Ultrviolence talks passion, music, and the origin of their name

Even when they are just hanging around you can see that they are doing something they love.
Even when they are just hanging around you can see that they are doing something they love.
Image Credits: Chris Ho

See below for more photos from the night. All photos courtesy of Chris Ho. 


 

Post-punk Calgary band Ultrviolence kicked off a mini-tour with their EP release party in Vancouver at the Emerald in Chinatown. Black Sea is their latest, following 2012’s Burn then Shine EP. During an interview with The Peak, singer and bassist Nate J., drummer Kirk Power, and guitarist Ali Abbas discussed the uphill battle it took to make Black Sea a reality.

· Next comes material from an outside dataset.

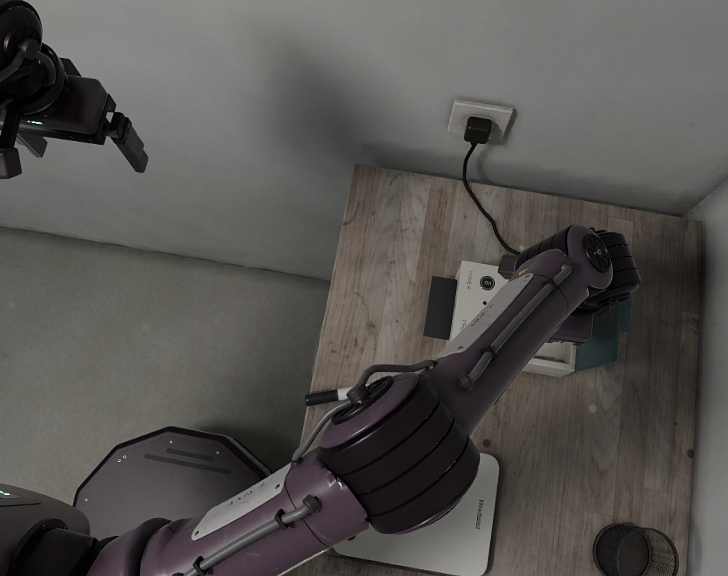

Power: It’s taken two years to get to this point.

J.: It’s been quite the hardship.

Abbas: The plates kept on breaking. Every time they’d get pressed, something would go wrong with the plates.

It took four broken plates, one “bunk test pressing,” and one remaster to get the EP out to the world, according to Power. Abbas joked that “it wasn’t meant to be,” and it certainly seems that way. The band hasn’t had an easy road. Their tour vehicle was at the mechanic’s the night of the show. It was spitting fire earlier.

J. and Power have been friends since childhood. They started the band in 2002, back when they were a “rock, metal, Danzig band,” said J. They made the switch to post-punk because “It seemed like a natural transition. . . and a more interesting avenue,” Power explained. Abbas only came on board two years ago, but their signature moody sound was tight on stage.

During every pause in singing throughout their set, J. would take the time to very enthusiastically dance to the music. In true post-punk form, the set was dark with sorrowful, with soulful lyrics and moody guitar and bass. The rollicking drum riffs helped elevate the sound to another level.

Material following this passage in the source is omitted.